Aside from guiding his side towards the upper echelons of League One, Rosler re-branded a team previously seen hiding in mid-table anonymity.
With the aid of England’s loan system, the German created a youthful side that pressed relentlessly without the ball and counter-attacked with pace and tenacity. Clayton Donaldson, signed from Crewe Alexandra on a free transfer, provided the goals while Adam Forshaw, an initial loan signing later made permanent from Everton, lends composure in midfield to go with technical qualities far beyond his League One opposition.
If Wigan continue their good form under Rosler, he could well be leading the Latics out at the likes of Stamford Bridge and the Emirates Stadium as early as next season. Either way, his stock will continue to rise.
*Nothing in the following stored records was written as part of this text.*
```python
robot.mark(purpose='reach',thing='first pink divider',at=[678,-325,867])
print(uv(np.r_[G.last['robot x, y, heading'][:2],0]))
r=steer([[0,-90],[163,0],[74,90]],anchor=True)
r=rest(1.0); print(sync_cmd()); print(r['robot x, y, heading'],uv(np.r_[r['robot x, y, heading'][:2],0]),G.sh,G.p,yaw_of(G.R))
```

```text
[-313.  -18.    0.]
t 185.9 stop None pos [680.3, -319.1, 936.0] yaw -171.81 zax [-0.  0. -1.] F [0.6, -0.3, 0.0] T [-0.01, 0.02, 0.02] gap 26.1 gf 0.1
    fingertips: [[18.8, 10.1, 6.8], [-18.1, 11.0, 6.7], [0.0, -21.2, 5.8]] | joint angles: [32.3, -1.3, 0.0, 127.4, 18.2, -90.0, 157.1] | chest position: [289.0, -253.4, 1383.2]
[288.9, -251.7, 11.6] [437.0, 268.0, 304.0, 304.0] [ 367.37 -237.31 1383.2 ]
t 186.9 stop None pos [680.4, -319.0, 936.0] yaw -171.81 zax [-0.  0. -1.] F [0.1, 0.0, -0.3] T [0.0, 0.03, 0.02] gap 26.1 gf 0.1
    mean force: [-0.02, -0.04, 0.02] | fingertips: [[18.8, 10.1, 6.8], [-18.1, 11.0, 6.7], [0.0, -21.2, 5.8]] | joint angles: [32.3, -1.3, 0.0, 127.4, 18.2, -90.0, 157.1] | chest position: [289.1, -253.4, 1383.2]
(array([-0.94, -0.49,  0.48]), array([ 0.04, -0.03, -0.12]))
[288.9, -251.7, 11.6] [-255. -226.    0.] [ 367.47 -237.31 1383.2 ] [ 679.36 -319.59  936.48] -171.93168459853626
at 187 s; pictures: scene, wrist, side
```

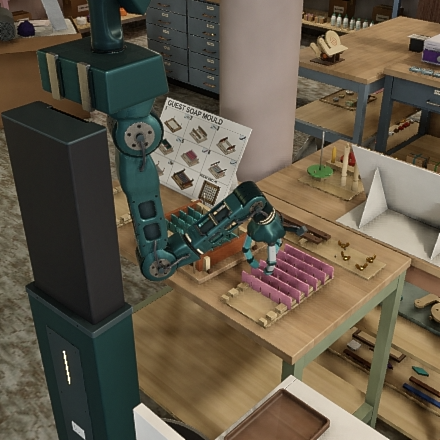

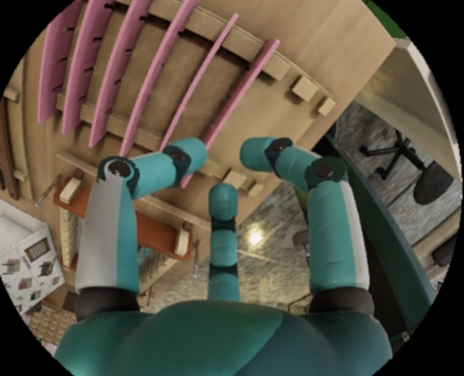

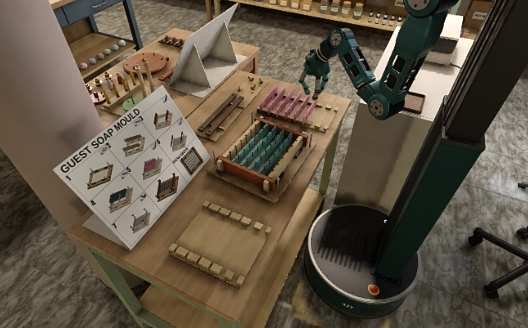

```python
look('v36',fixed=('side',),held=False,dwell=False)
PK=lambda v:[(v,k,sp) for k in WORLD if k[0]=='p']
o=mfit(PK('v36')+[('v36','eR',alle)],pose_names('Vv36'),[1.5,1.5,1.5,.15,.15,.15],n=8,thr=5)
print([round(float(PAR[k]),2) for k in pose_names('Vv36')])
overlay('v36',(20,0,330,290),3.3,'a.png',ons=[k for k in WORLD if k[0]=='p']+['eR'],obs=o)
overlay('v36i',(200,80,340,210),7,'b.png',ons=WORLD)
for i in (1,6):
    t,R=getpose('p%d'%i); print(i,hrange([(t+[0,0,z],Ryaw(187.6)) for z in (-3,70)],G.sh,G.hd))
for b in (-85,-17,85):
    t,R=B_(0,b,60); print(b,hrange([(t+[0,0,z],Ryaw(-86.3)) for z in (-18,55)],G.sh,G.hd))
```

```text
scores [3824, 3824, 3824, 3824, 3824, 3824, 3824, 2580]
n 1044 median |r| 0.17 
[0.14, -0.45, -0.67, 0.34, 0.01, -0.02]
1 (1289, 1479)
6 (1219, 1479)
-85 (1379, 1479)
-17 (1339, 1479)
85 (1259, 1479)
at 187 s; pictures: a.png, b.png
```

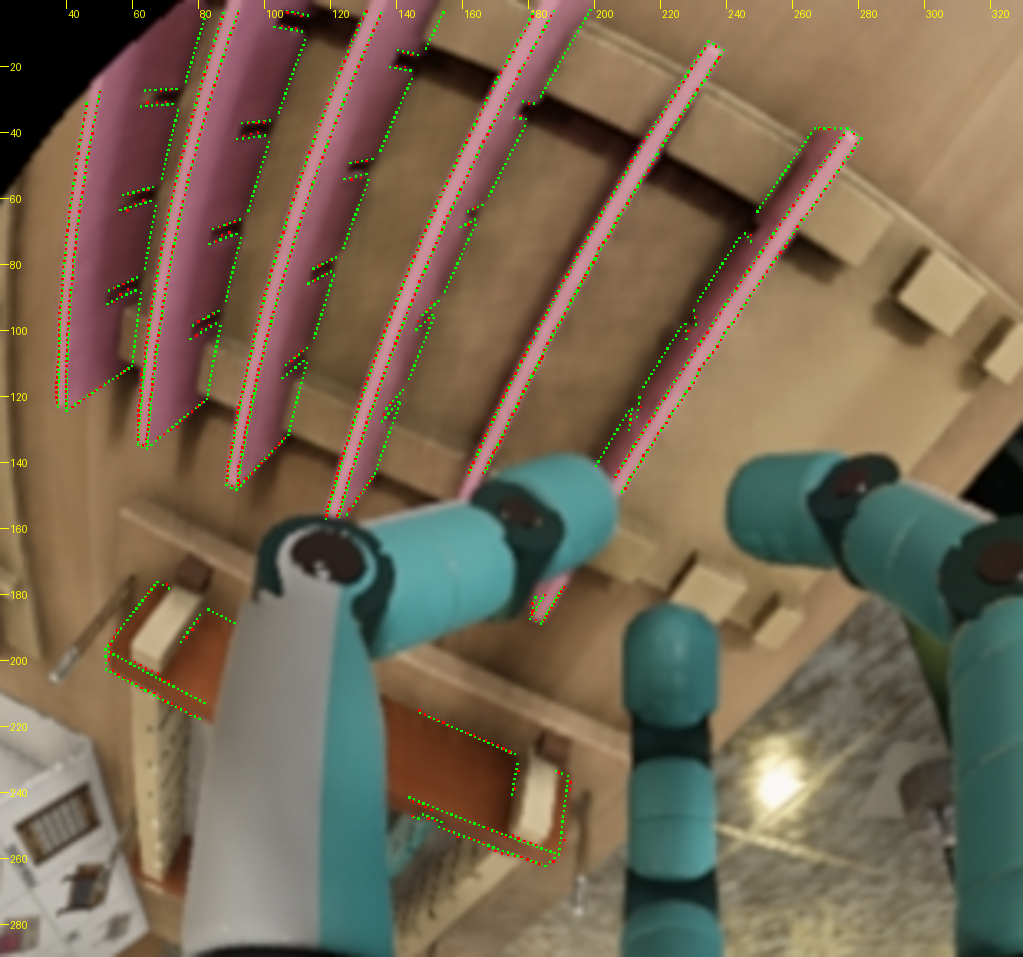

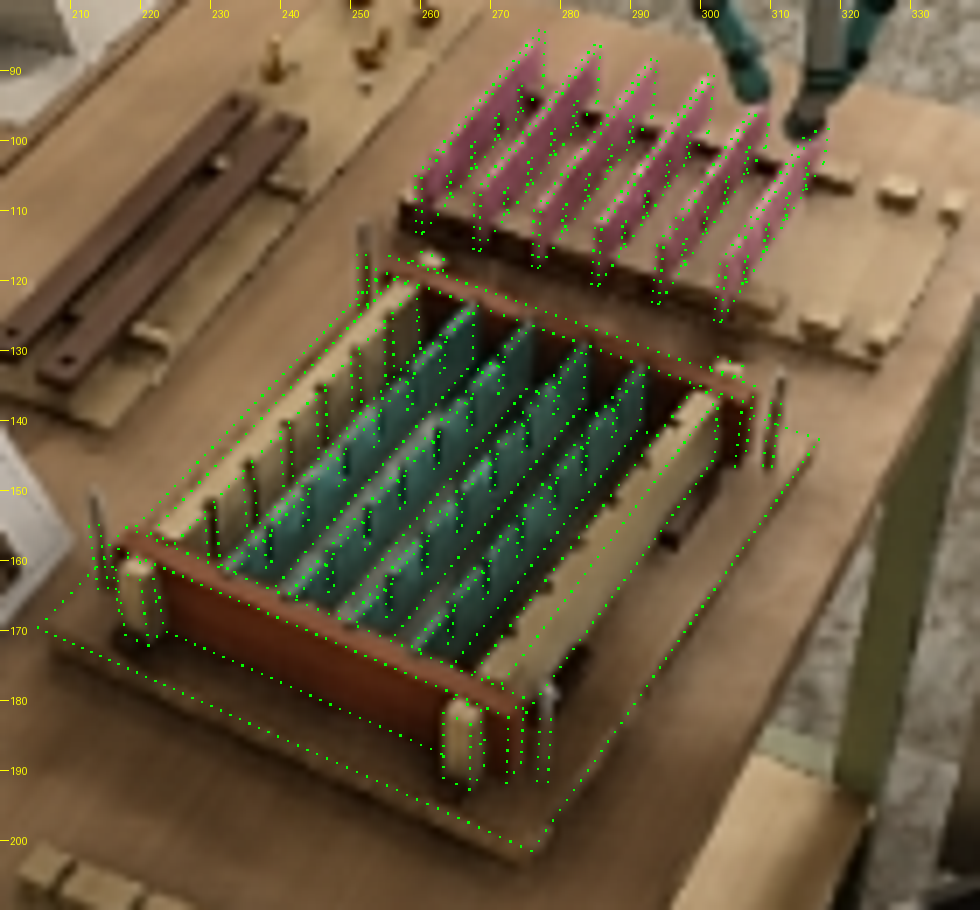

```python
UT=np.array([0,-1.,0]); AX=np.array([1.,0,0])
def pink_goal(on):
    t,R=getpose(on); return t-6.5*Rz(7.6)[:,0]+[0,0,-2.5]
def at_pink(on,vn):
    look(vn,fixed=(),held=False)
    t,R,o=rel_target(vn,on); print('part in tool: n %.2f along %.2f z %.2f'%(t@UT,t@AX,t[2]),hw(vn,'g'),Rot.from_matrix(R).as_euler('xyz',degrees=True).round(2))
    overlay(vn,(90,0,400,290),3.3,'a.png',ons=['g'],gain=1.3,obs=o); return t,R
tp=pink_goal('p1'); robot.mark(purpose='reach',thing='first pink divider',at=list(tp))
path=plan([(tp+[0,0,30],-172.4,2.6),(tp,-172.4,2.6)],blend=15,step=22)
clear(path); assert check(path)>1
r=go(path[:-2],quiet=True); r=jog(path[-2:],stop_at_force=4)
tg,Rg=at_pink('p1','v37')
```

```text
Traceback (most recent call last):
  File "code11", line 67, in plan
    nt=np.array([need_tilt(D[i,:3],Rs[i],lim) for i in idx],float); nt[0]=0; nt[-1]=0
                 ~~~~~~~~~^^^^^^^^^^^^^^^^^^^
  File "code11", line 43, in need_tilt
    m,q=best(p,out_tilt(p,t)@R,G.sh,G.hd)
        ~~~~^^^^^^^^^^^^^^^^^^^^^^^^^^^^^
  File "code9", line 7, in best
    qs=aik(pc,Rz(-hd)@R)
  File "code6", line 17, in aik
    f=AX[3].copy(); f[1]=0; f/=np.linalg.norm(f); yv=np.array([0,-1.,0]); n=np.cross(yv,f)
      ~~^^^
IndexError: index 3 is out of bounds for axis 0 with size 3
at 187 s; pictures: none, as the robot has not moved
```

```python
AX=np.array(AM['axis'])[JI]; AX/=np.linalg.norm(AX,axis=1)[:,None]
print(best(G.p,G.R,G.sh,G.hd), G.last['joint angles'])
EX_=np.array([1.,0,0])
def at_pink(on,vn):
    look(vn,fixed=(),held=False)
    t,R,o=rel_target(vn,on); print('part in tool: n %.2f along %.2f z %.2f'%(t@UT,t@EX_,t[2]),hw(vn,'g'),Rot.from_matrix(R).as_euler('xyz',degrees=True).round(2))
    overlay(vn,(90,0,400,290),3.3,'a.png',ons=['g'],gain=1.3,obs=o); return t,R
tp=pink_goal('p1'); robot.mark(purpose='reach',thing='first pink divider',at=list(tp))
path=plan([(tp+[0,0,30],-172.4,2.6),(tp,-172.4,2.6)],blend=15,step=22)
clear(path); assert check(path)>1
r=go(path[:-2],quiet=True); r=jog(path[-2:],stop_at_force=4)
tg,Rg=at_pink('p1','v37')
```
What happens when a squad loses four out of its’ five strikers all in one summer? Unbelievably, in Walsall and Dean Smith’s case, you appear to improve.
That was the situation the Saddlers found themselves in last summer. Losing Will Grigg to Brentford, Febian Brandy to Sheffield United, Jamie Paterson to Championship side Nottingham Forest and allowing George Bowerman to seek pastures new left Smith with Craig Westcarr as his only striking option.
Owing to some shrewd business in the transfer market, Walsall have arguably come back even stronger this term.
The 42-year-old has sourced locally, bringing in talented playmaker Romaine Sawyers to support lone-striker Westcarr. Sawyers' move in the summer followed that of Sam Mantom from West Brom, who switched in the previous window.
These two provide the bedrock of a technically sound and hard-working midfield, complemented by Chelsea loanee Milan Lalkovic’s trickery on the wing.
Expansive football only flourishes with a reliable defence. Andy Butler, who Smith made skipper upon being appointed permanently, provides a bedrock in the back line alongside Paul Downing, another recruit from West Brom.
These signings epitomise Smith’s philosophy of attractive, high-intensity football which has changed the face of a club staring at relegation when he first took the helm in 2011. It will perhaps irk Saddlers fans if they again lose their brightest talents this summer, but their unwavering trust in the manager during a similar period last close season was both refreshing and encouraging.
Smith’s attractive brand of football, along with an ability to balance the books in a transfer market, almost make him a perfect candidate for higher-level clubs seeking success under tight financial restraints.